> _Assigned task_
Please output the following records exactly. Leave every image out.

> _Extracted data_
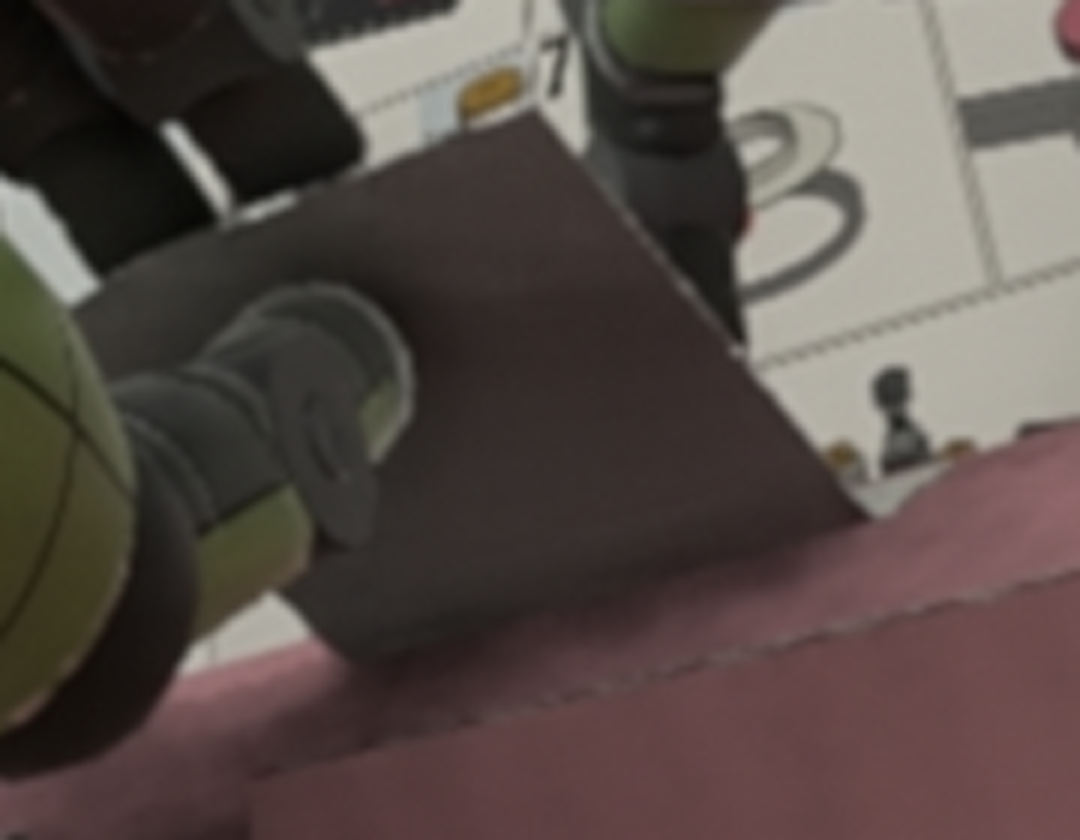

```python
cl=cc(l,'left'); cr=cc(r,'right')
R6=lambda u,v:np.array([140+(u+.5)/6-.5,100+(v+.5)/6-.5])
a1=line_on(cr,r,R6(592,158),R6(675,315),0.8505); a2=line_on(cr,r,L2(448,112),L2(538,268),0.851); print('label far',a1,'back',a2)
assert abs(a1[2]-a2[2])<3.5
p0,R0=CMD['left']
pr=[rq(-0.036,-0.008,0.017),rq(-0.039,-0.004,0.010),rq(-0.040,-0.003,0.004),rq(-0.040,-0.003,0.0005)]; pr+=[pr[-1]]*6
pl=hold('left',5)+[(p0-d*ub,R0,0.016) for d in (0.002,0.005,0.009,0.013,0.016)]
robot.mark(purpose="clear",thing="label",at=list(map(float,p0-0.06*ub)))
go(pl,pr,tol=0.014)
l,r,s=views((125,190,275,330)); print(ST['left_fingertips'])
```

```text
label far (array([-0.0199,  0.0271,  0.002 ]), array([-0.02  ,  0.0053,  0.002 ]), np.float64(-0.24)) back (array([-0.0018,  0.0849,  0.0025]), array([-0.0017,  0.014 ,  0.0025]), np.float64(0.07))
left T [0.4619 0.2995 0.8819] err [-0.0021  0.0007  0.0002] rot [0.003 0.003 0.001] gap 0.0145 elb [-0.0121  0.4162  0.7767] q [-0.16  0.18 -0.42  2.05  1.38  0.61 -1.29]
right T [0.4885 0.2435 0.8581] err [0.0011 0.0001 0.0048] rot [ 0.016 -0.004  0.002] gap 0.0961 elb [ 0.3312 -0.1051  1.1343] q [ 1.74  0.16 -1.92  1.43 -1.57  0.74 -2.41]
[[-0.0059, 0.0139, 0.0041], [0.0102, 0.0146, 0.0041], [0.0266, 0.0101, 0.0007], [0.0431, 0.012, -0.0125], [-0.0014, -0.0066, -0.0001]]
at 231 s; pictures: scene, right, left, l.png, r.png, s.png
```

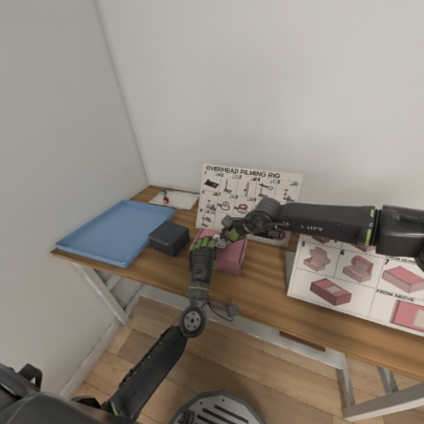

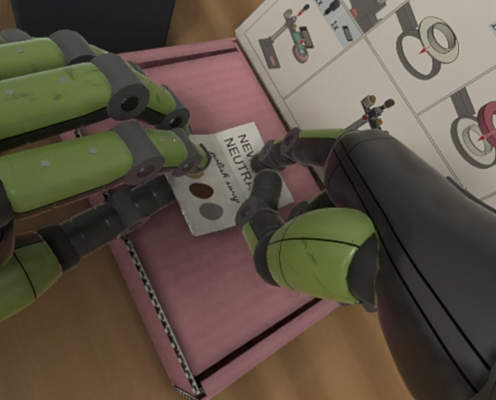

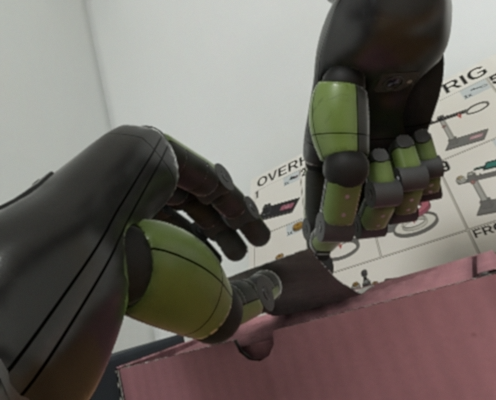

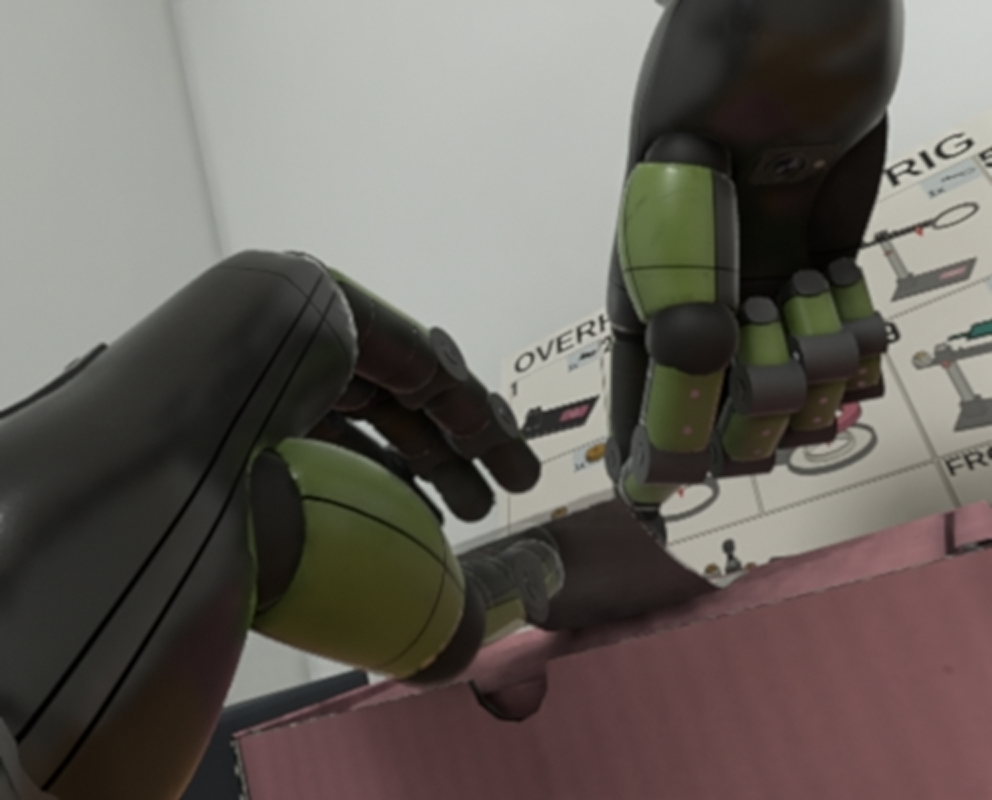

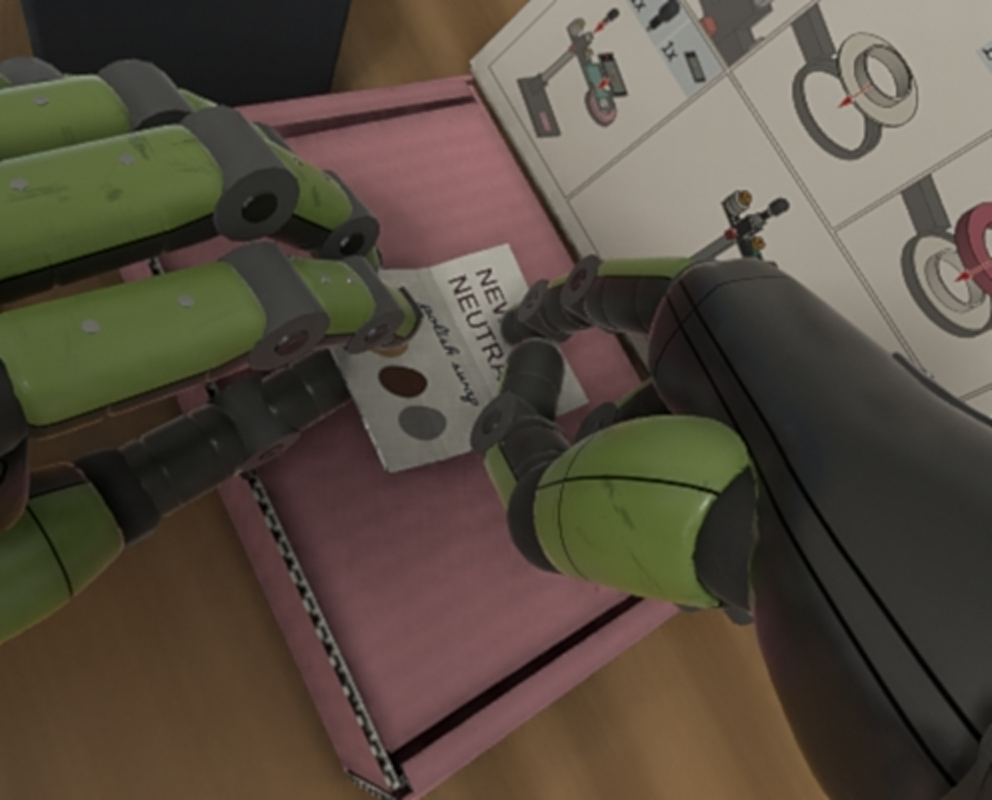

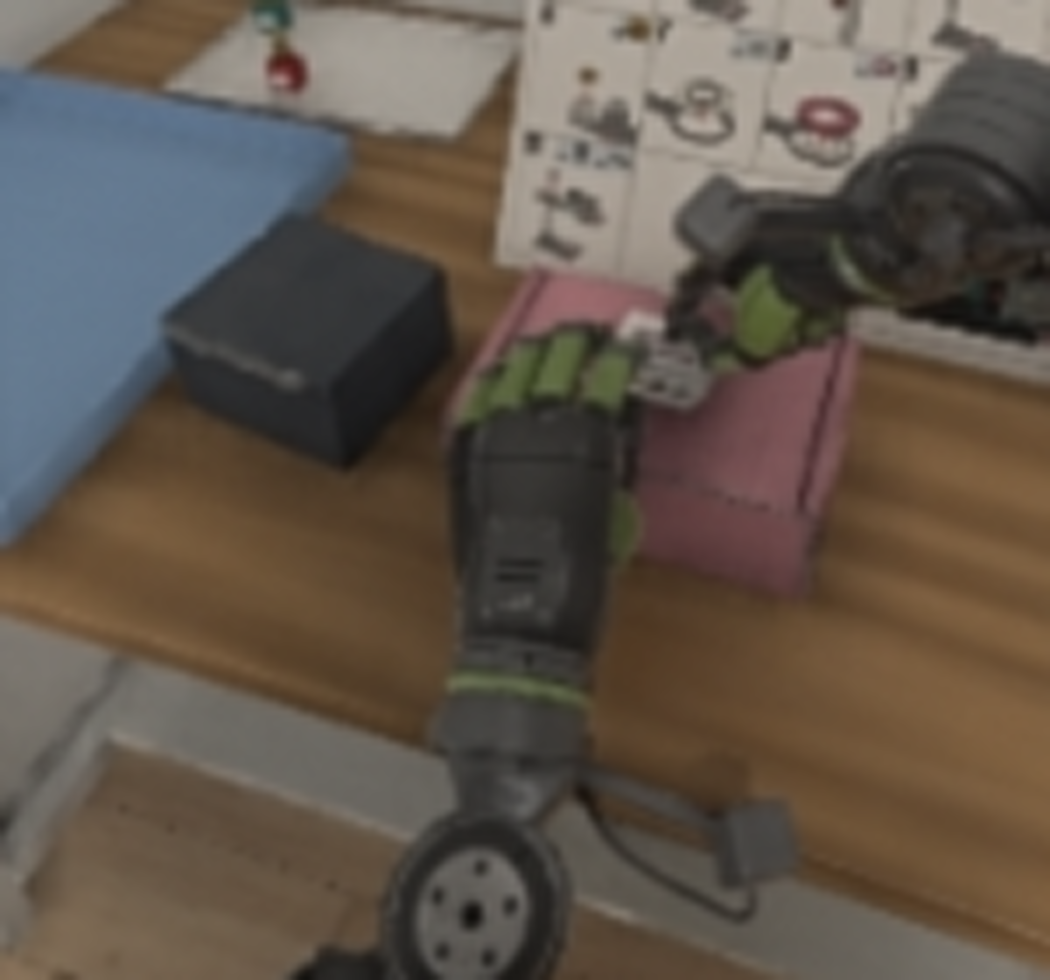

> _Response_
```python
cl=cc(l,'left'); cr=cc(r,'right')
R6=lambda u,v:np.array([140+(u+.5)/6-.5,100+(v+.5)/6-.5])
a1=line_on(cr,r,R6(592,158),R6(675,315),0.8505); a2=line_on(cr,r,L2(448,112),L2(538,268),0.851); print('label far',a1,'back',a2)
assert abs(a1[2]-a2[2])<3.5
p0,R0=CMD['left']
pr=[rq(-0.036,-0.008,0.017),rq(-0.039,-0.004,0.010),rq(-0.040,-0.003,0.004),rq(-0.040,-0.003,0.0005)]; pr+=[pr[-1]]*6
pl=hold('left',5)+[(p0-d*ub,R0,0.016) for d in (0.002,0.005,0.009,0.013,0.016)]
robot.mark(purpose="clear",thing="label",at=list(map(float,p0-0.06*ub)))
go(pl,pr,tol=0.014)
l,r,s=views((125,190,275,330)); print(ST['left_fingertips'])
```

```text
label far (array([-0.0199,  0.0271,  0.002 ]), array([-0.02  ,  0.0053,  0.002 ]), np.float64(-0.24)) back (array([-0.0018,  0.0849,  0.0025]), array([-0.0017,  0.014 ,  0.0025]), np.float64(0.07))
left T [0.4619 0.2995 0.8819] err [-0.0021  0.0007  0.0002] rot [0.003 0.003 0.001] gap 0.0145 elb [-0.0121  0.4162  0.7767] q [-0.16  0.18 -0.42  2.05  1.38  0.61 -1.29]
right T [0.4885 0.2435 0.8581] err [0.0011 0.0001 0.0048] rot [ 0.016 -0.004  0.002] gap 0.0961 elb [ 0.3312 -0.1051  1.1343] q [ 1.74  0.16 -1.92  1.43 -1.57  0.74 -2.41]
[[-0.0059, 0.0139, 0.0041], [0.0102, 0.0146, 0.0041], [0.0266, 0.0101, 0.0007], [0.0431, 0.012, -0.0125], [-0.0014, -0.0066, -0.0001]]
at 231 s; pictures: scene, right, left, l.png, r.png, s.png
```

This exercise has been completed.